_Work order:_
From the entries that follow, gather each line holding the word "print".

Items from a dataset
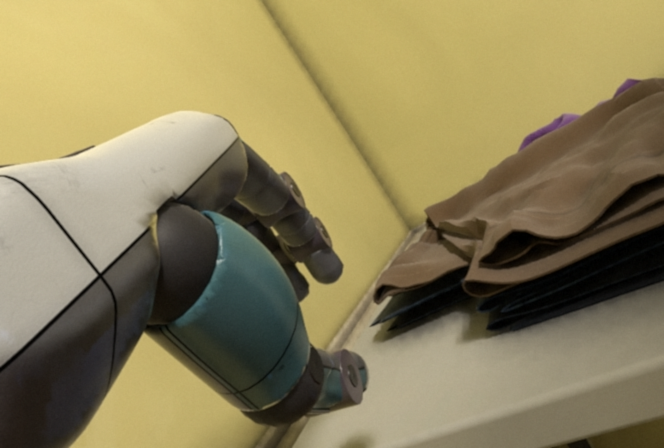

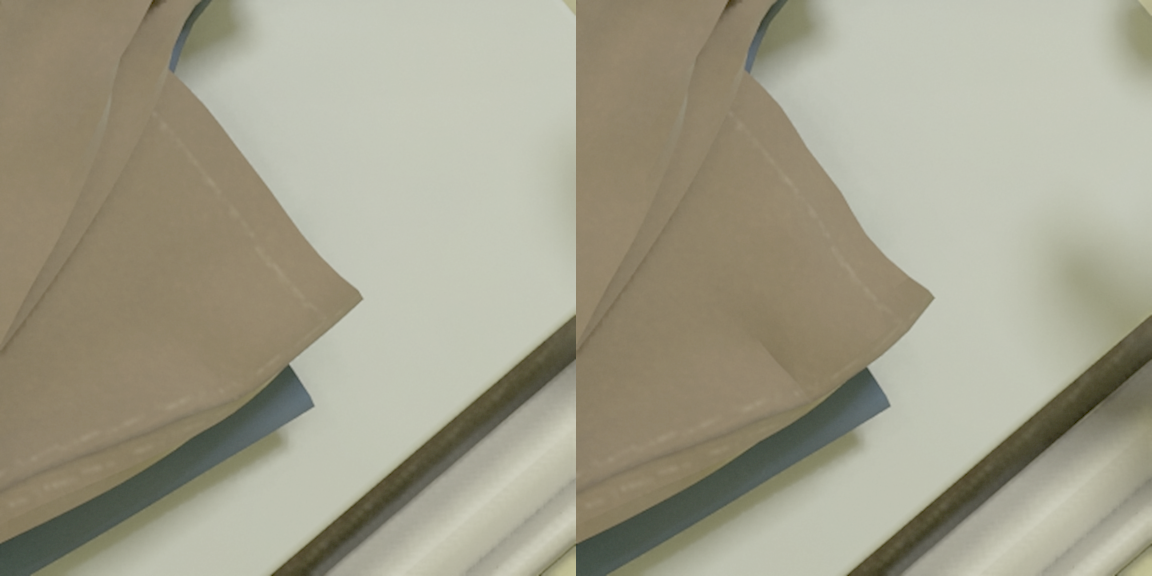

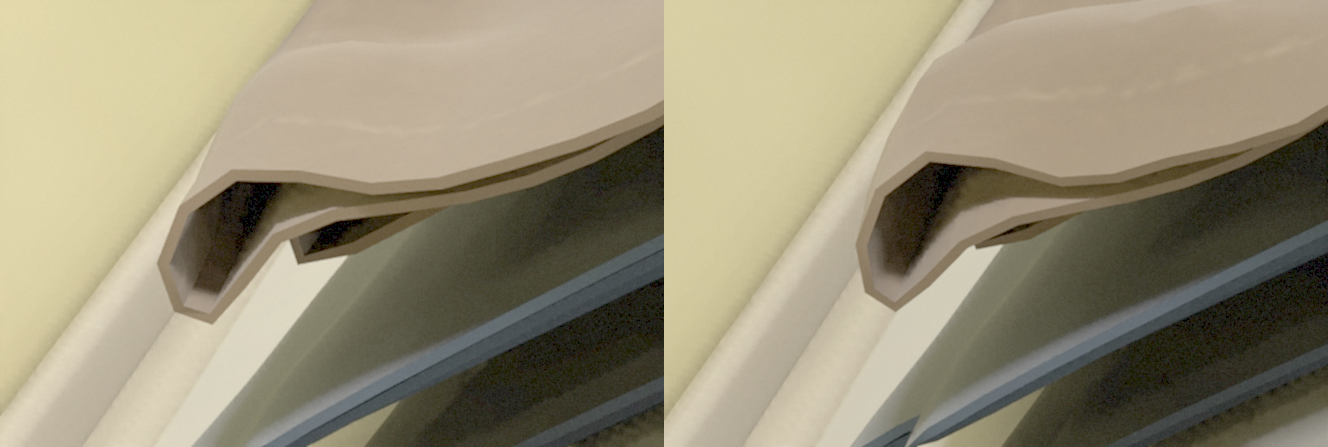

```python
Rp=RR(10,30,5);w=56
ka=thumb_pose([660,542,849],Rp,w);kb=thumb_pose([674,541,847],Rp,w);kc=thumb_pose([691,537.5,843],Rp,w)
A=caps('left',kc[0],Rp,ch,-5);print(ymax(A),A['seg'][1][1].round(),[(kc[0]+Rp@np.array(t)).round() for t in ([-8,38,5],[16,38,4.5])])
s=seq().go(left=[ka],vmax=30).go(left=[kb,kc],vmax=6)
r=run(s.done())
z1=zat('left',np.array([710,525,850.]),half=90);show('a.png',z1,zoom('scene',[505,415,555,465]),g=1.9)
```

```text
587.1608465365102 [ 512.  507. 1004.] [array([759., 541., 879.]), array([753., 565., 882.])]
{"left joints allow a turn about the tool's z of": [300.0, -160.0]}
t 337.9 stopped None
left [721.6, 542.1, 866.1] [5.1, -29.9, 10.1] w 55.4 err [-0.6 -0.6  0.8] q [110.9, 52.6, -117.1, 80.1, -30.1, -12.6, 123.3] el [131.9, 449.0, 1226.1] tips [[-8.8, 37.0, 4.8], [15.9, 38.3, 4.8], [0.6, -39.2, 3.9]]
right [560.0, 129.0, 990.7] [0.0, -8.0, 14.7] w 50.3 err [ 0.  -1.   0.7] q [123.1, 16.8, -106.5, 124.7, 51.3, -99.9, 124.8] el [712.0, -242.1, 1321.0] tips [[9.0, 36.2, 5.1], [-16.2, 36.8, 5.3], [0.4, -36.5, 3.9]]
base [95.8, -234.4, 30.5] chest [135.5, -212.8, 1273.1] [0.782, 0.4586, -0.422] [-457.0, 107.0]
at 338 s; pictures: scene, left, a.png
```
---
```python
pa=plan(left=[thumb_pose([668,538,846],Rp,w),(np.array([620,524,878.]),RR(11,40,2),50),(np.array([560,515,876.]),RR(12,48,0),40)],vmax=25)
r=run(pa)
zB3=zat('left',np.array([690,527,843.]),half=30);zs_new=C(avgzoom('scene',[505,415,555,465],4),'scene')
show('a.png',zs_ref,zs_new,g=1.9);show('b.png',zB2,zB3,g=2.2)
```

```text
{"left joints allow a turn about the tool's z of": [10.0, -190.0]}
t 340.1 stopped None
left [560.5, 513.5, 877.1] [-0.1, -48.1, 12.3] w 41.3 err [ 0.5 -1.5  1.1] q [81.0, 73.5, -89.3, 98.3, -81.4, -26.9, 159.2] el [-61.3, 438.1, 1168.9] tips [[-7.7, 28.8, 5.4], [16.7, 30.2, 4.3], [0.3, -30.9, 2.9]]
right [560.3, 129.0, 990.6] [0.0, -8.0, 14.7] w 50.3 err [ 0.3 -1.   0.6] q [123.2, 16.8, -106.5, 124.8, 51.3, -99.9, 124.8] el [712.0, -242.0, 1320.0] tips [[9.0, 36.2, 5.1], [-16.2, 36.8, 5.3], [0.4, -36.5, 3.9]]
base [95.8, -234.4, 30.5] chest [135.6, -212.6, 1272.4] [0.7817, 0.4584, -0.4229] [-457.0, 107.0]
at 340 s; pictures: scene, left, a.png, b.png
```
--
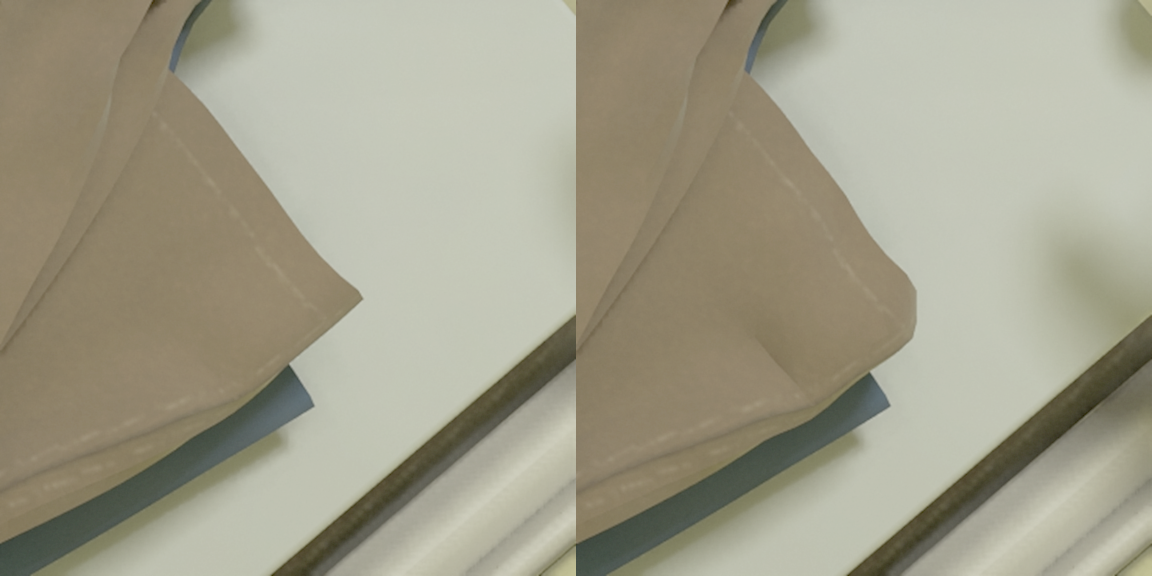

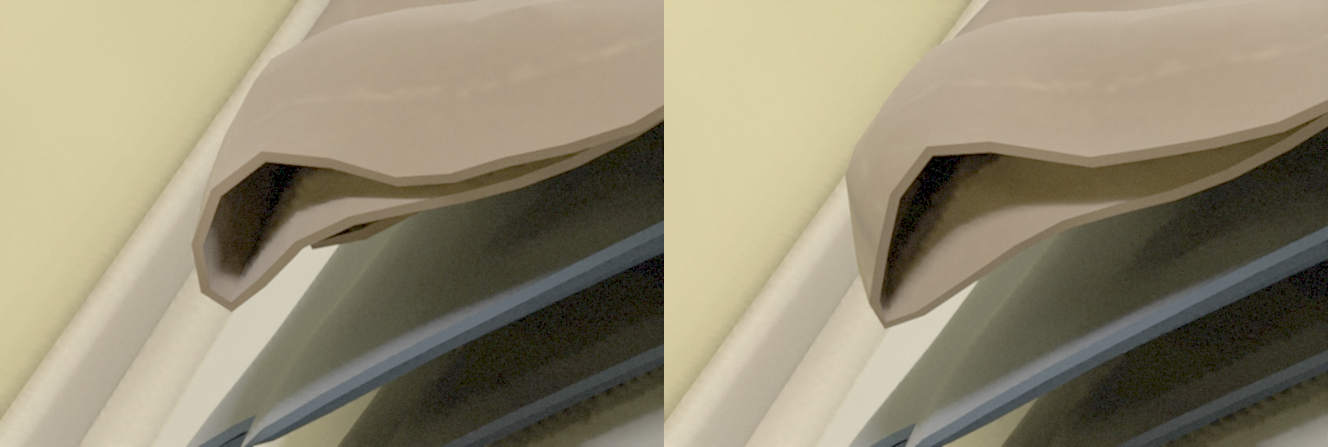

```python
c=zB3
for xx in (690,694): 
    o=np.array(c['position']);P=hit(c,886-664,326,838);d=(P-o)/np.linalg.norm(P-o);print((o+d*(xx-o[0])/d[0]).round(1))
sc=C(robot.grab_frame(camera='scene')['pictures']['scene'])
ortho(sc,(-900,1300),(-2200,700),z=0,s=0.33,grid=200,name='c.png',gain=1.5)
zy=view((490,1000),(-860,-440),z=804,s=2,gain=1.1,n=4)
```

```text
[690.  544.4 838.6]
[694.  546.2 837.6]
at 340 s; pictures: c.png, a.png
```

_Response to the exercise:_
A=caps('left',kc[0],Rp,ch,-5);print(ymax(A),A['seg'][1][1].round(),[(kc[0]+Rp@np.array(t)).round() for t in ([-8,38,5],[16,38,4.5])])
    o=np.array(c['position']);P=hit(c,886-664,326,838);d=(P-o)/np.linalg.norm(P-o);print((o+d*(xx-o[0])/d[0]).round(1))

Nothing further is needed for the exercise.